Aiming its luxury apartment developments at upwardly mobile young professionals, Duke Inc. knows what a market will bear in terms of expenses, such as land costs. The company builds primarily in Austin, Houston, San Antonio and Dallas.
“The last thing we can afford to do is go into a market that is overbuilt and overpriced,” Vice President Rob Stone says. “I see Dallas as both. There’s so much production going on.”
Stone uses his experience with a project in Dallas as an example. “I was able to offer $30 a square foot for an apartment site, and somebody came in and paid almost $50 a square foot for the dirt,” he recalls. “So do the math. That’s pretty aggressive, and the dirt is still sitting there. They haven’t done anything on it. I don’t know if they realized they paid too much. I’m just glad they were able to justify their number. I couldn’t do it. Timing is critical. If I had paid that much money and I wasn’t building on it soon after I bought it, I’d be looking for another line of work.”
Stone does not see those escalating prices elsewhere in Texas. “Austin and Houston have so much demand with corporate relocation, the oil and gas industry, the University of Texas and all the other schools,” he reports.
Duke Inc. develops and builds high-quality multifamily communities.
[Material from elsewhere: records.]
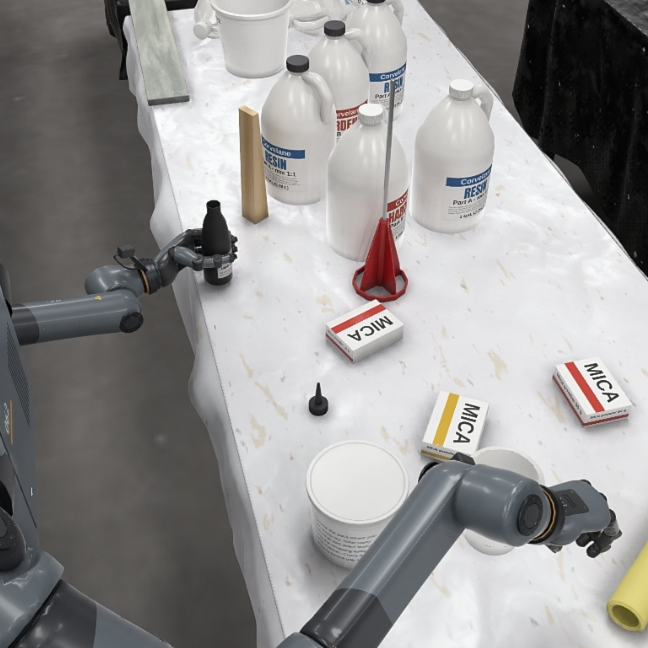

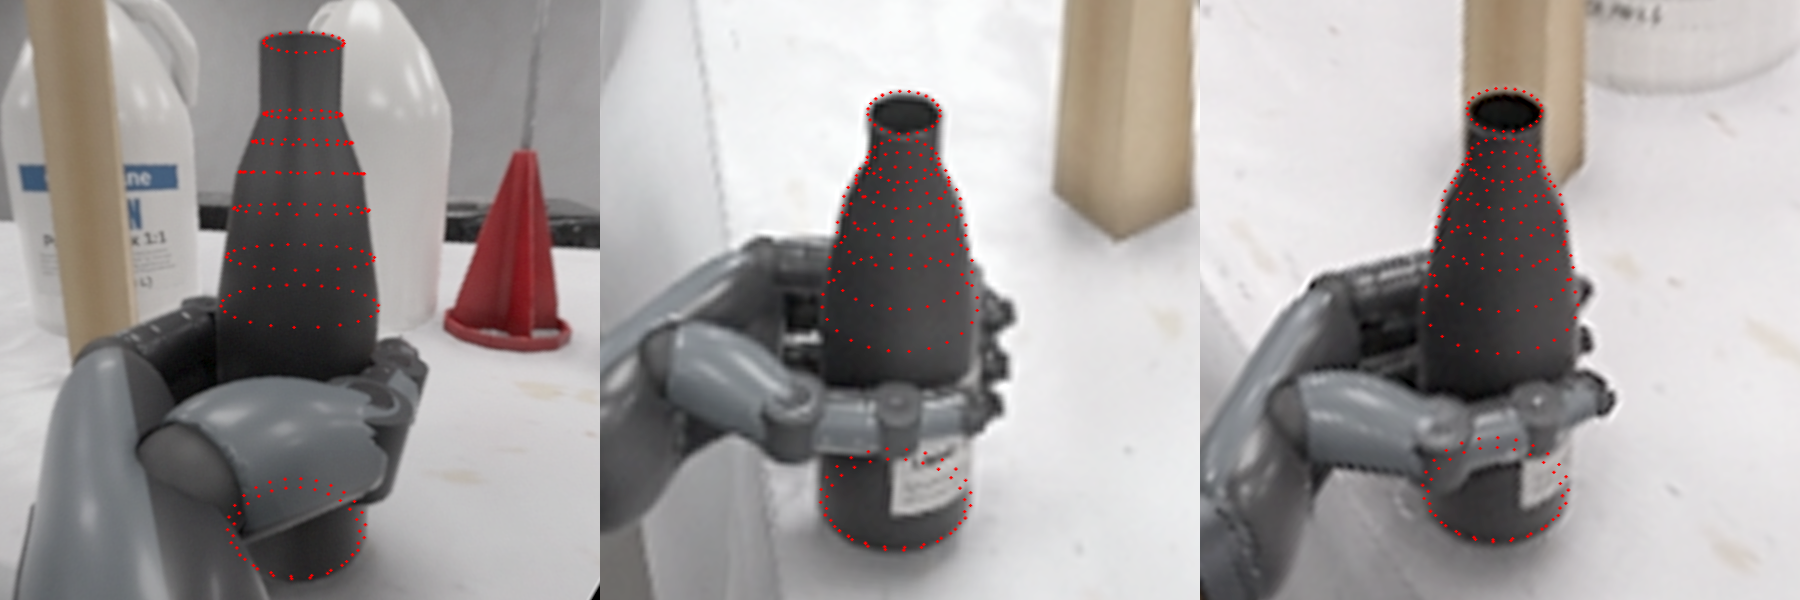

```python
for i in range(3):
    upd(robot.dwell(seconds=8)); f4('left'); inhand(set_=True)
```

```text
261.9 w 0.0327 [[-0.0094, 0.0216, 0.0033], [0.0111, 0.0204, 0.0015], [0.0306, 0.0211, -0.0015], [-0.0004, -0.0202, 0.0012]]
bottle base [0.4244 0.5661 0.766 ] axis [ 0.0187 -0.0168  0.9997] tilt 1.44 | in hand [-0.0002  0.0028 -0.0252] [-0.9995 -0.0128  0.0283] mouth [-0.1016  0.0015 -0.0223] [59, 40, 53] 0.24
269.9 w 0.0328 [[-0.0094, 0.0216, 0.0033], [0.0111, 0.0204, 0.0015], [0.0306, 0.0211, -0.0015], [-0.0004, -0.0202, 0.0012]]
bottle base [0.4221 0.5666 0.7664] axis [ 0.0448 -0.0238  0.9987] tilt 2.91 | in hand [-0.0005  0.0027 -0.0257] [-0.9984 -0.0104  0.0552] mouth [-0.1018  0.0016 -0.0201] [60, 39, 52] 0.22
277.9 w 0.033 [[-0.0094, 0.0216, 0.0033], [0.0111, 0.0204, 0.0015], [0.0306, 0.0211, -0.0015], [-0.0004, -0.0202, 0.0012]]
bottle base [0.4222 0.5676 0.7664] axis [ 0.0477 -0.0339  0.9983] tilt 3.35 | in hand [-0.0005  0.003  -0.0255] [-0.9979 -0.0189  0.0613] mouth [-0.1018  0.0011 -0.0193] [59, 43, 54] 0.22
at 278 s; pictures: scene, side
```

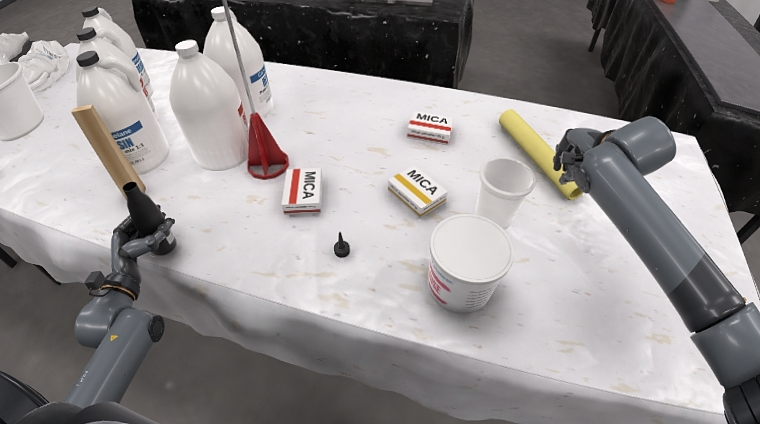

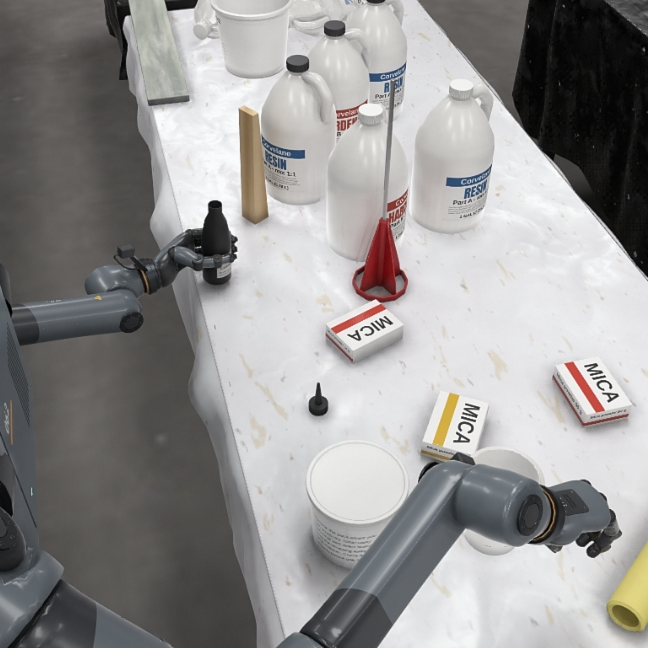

It has built more than 20,000 apartment homes across the Southwest. “In our current form, we are what you would call a merchant builder with an emphasis on design/build,” Stone explains. “We find the dirt and we market the deal. Fortunately, we have an investment group that likes our program. In the end, they own it and they operate it, and we go out and find another deal.”
Based in Dallas and celebrating its 40th anniversary, the family owned business completed luxury garden apartments named Ten Oaks in Austin last June and Ten Pines in Houston at the end of 2013. “It’s basically done, but we’re always trying to make it look a little better,” Stone adds. “We’re tweaking a few things.”
Duke Inc. uses 50 to 60 subcontractors for 95 percent of a project’s construction. It chooses amenities that ease tenants’ lifestyles.
“We call it ‘design for life,’” Stone says. “It’s so somebody can come home and not worry about going to the gym or getting their package at the post office. Our clubhouses are totally encompassing for the Wi-Fi, the Internet café. You can come in and hang out, socialize and be a part of a community. We want to get people out around the pool. We put in the resort-style pools. We’ll have the pergolas placed accordingly to help isolate from the Texas sun.”
Among the developments’ many amenities are a business center and pet parks. “We’ll have grilling areas out at the pool,” Stone says. “In one of our most recent developments in Houston, we’ve got covered parking in either free-standing garages that can be rented on a monthly basis or car ports. On one of our deals, we have actual storage units for people to rent so they don’t have to go offsite.”
Visibility and Access
The motto of “design for life” continually influences Duke Inc.’s developments. “Every site is different,” he says. “People live a certain way in Houston, but they live a different way in Austin. So you’ve got to be able to adapt and design these projects.”
One of Duke Inc.’s latest projects is 304 garden-style apartments in Round Rock, Texas. Stone estimates the breakdown of bedrooms in the units will be approximately 55 to 60 percent one-bedroom, 30 to 35 percent two-bedroom and the remainder three-bedroom. Construction is due for completion by the end of 2014.
When locating projects, besides location – such as the types of jobs, schools and amenities in the area – two other factors are of equal importance to Stone. “Access to me is critical – access and visibility,” he says. “It can be the most visible location in the world, but if I’m out in farm pasture, that’s a hard sell.”
For the future, Stone is considering geographic expansion. “I can see us doing something out of state, be it Arizona, Colorado or Oklahoma,” he predicts. “We’re not averse to going other places. It would just have to be the right opportunity and the right time.”
Duke Inc. founder R. Jerry Stone Jr., who is very active in the business, has handed day-to-day responsibilities to his son, who does not see expanding into other types of developments. “That’s all I know how to do – apartments,” the younger Stone says. “I learned how to ride a bike 22 years ago, and I hope I get to ride that bike for a long time.”